Саша плакал. Что отец не сердится, а только говорит недовольным и огорченным голосом, это терзало его сердце. Наконец он стал просить:
— Накажи меня построже.
— Как тебя наказать-то? — спросил отец, задумчиво глядя на Сашу.
— Розгами, да побольнее, — сказал Саша и покраснел пуще.
Отец посмотрел на него с удивлением и усмехнулся.
— Право, папа, держал бы ты меня в ежевеньких рукавичках, — говорил Саша плача и смеясь, — а то уж я так расшалюсь, что и на поди.
Отец промолчал, отпустил Сашу и ушел.
Саше стало как-то неловко, что отец даже ничего ему не ответил. Упрямо захотелось поставить на своем.
«Он все прощает, — думал Саша, — но ведь есть что-нибудь, чего и он не простит. Что не прощается?»
Саша долго придумывал, чем, наконец, рассердить отца. Жаль было сделать что-нибудь грубое, чем бы отец был слишком опечален. Саша стал беспокоен, тосковал и метался. Все чаще уходил он в поля, один, подальше от дома, словно ждал, что там найдет решение.
Под солнцем он весь загорел, как цыганенок, я — и лицо, и руки, и ноги.
Все чувства Сашины особенно изощрились за эти дни. Он и раньше был и чуток и зорок.

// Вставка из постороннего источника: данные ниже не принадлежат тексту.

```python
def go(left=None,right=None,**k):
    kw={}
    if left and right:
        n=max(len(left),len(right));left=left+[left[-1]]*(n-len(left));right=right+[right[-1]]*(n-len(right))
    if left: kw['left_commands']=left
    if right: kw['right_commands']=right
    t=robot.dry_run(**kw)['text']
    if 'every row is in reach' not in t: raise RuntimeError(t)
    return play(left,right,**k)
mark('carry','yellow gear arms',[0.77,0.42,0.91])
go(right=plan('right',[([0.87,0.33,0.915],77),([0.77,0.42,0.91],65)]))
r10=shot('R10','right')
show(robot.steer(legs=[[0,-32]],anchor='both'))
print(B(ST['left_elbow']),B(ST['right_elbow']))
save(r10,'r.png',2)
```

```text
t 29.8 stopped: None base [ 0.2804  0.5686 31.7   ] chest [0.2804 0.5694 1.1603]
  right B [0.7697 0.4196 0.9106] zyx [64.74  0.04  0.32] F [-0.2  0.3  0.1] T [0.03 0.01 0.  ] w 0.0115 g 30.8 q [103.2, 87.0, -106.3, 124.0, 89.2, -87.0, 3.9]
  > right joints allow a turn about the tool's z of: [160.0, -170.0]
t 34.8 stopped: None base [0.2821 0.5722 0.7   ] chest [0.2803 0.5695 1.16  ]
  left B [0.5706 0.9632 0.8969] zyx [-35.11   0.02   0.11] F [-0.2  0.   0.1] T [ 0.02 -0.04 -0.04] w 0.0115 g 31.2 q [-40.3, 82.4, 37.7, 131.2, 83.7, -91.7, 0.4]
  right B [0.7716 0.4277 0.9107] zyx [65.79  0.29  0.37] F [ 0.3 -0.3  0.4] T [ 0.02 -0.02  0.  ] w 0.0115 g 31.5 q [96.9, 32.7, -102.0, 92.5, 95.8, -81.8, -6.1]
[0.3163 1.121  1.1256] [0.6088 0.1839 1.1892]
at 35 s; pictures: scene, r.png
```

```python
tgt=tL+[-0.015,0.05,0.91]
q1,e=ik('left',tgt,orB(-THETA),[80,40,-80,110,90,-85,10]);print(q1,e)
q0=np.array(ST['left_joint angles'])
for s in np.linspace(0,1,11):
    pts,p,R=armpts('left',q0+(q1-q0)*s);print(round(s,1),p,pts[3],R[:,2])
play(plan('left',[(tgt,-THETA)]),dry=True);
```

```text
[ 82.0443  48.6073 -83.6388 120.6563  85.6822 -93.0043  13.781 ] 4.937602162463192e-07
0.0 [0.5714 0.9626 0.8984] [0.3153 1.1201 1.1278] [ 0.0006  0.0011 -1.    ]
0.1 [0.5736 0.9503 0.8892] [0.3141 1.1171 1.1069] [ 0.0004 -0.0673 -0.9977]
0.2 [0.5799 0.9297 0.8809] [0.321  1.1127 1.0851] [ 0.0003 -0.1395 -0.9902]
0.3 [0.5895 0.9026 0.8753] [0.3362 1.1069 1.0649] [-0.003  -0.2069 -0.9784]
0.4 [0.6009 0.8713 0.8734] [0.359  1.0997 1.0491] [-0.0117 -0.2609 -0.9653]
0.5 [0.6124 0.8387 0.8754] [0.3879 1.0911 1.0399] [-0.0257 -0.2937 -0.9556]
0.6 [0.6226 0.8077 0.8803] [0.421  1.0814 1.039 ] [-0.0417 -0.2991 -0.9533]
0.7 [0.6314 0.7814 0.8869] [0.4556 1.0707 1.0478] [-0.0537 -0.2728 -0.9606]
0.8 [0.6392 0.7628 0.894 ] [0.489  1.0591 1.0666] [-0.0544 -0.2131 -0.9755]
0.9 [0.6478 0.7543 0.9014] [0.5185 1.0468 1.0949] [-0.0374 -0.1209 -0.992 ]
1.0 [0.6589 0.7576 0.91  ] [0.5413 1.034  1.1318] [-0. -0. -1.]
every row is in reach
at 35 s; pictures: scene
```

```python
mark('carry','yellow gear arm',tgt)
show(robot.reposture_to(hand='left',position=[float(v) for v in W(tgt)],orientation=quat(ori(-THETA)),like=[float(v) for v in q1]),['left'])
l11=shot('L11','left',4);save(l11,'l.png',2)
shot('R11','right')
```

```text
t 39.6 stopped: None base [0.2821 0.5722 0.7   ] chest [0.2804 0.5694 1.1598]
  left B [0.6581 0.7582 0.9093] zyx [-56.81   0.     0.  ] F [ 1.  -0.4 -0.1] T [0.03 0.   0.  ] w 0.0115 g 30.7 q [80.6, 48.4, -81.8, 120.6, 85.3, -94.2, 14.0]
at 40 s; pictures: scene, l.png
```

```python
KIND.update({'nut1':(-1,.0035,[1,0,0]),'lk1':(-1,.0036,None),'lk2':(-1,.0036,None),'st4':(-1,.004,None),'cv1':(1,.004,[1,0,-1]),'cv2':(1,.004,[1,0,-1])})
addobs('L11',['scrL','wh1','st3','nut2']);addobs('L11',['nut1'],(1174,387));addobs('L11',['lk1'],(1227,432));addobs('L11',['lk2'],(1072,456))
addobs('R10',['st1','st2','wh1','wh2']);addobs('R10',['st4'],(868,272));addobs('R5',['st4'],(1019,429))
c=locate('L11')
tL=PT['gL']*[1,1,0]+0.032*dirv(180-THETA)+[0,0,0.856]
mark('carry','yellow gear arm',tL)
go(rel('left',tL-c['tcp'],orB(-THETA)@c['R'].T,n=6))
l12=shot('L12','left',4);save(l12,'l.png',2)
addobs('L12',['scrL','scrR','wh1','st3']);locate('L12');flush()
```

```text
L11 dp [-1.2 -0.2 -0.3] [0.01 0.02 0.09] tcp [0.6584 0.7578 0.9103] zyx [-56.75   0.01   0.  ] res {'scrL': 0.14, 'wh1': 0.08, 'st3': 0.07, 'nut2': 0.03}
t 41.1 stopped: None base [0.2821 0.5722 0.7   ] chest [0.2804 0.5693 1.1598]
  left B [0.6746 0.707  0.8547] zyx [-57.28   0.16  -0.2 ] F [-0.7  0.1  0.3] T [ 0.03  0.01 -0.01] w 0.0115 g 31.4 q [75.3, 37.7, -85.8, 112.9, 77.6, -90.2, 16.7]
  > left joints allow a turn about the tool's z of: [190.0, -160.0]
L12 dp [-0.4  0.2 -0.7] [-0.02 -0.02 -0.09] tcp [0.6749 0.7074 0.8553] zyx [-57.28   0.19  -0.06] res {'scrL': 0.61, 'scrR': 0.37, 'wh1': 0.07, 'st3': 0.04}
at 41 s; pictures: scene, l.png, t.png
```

Ему не случалось заблудиться в лесу или напасть на ложный след: зоркий глаз его знал приметы, чуткий слух доносил до него тишайшие шорохи и шумы из чащи и от жилья, и легчайшие запахи с полей выводили его на единственно верные тропы. Теперь же больше прежнего полюбил он прислушиваться к тишине в полях. Тонкие звуки, неслышные для обычно грубого человеческого слуха, реяли вокруг него, — и он чутко различал их источники: то бегали жучки по былинкам, то легко трескались, раскрываясь, созревшие в траве крохотные плоды. И над этими звуками еще тончайшие носились, неопределенные колебания — не звуки, а как бы их предчувствия, — то не растут ли травы, не звенят ли подземные струи?
Травы росли, колыхались, тянулись к чему-то бессознательно и неуклонно. Вот скерда, — на сухом песке взошла, и все тянется. Вот шелковисто-серый астрагал с лиловыми цветками лепится на песчаном обрыве. Вот ядовитый вех, томясь на болоте, раскинул свой белый зонтик. Из цветов любее всех стали Саше в эти дни одуванчики, хрупкие да чуткие, как и он. Уже когда созревали их круглые серенькие корзиночки, ему нравилось, лежа в траве, развеивать их, не срывая, легким дыханием, и следить за их неторопливым полетом.